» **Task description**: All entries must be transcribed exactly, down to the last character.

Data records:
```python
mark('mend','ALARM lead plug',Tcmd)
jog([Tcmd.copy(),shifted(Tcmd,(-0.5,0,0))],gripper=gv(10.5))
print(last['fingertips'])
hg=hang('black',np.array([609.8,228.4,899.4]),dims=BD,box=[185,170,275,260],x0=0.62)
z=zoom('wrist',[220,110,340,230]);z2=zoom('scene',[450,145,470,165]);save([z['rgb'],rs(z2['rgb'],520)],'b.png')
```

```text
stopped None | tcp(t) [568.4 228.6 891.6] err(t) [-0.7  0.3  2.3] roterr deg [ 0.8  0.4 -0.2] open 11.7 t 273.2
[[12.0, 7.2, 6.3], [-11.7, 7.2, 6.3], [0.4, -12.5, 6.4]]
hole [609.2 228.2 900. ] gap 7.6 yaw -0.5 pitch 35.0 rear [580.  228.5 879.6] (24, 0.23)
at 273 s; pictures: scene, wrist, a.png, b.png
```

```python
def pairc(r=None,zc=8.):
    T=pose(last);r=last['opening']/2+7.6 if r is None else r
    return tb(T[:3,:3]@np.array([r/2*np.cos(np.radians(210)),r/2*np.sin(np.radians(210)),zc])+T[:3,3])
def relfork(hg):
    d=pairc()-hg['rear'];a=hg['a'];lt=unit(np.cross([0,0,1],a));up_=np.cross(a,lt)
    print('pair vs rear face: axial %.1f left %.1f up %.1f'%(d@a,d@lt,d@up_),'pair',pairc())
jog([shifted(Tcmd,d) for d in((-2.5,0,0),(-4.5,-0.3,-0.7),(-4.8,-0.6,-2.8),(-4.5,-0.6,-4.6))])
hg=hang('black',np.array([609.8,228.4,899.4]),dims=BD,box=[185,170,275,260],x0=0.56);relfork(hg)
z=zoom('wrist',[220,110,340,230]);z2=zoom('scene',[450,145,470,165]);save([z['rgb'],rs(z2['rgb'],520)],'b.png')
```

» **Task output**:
```python
mark('mend','ALARM lead plug',Tcmd)
jog([Tcmd.copy(),shifted(Tcmd,(-0.5,0,0))],gripper=gv(10.5))
print(last['fingertips'])
hg=hang('black',np.array([609.8,228.4,899.4]),dims=BD,box=[185,170,275,260],x0=0.62)
z=zoom('wrist',[220,110,340,230]);z2=zoom('scene',[450,145,470,165]);save([z['rgb'],rs(z2['rgb'],520)],'b.png')
```

```text
stopped None | tcp(t) [568.4 228.6 891.6] err(t) [-0.7  0.3  2.3] roterr deg [ 0.8  0.4 -0.2] open 11.7 t 273.2
[[12.0, 7.2, 6.3], [-11.7, 7.2, 6.3], [0.4, -12.5, 6.4]]
hole [609.2 228.2 900. ] gap 7.6 yaw -0.5 pitch 35.0 rear [580.  228.5 879.6] (24, 0.23)
at 273 s; pictures: scene, wrist, a.png, b.png
```

```python
def pairc(r=None,zc=8.):
    T=pose(last);r=last['opening']/2+7.6 if r is None else r
    return tb(T[:3,:3]@np.array([r/2*np.cos(np.radians(210)),r/2*np.sin(np.radians(210)),zc])+T[:3,3])
def relfork(hg):
    d=pairc()-hg['rear'];a=hg['a'];lt=unit(np.cross([0,0,1],a));up_=np.cross(a,lt)
    print('pair vs rear face: axial %.1f left %.1f up %.1f'%(d@a,d@lt,d@up_),'pair',pairc())
jog([shifted(Tcmd,d) for d in((-2.5,0,0),(-4.5,-0.3,-0.7),(-4.8,-0.6,-2.8),(-4.5,-0.6,-4.6))])
hg=hang('black',np.array([609.8,228.4,899.4]),dims=BD,box=[185,170,275,260],x0=0.56);relfork(hg)
z=zoom('wrist',[220,110,340,230]);z2=zoom('scene',[450,145,470,165]);save([z['rgb'],rs(z2['rgb'],520)],'b.png')
```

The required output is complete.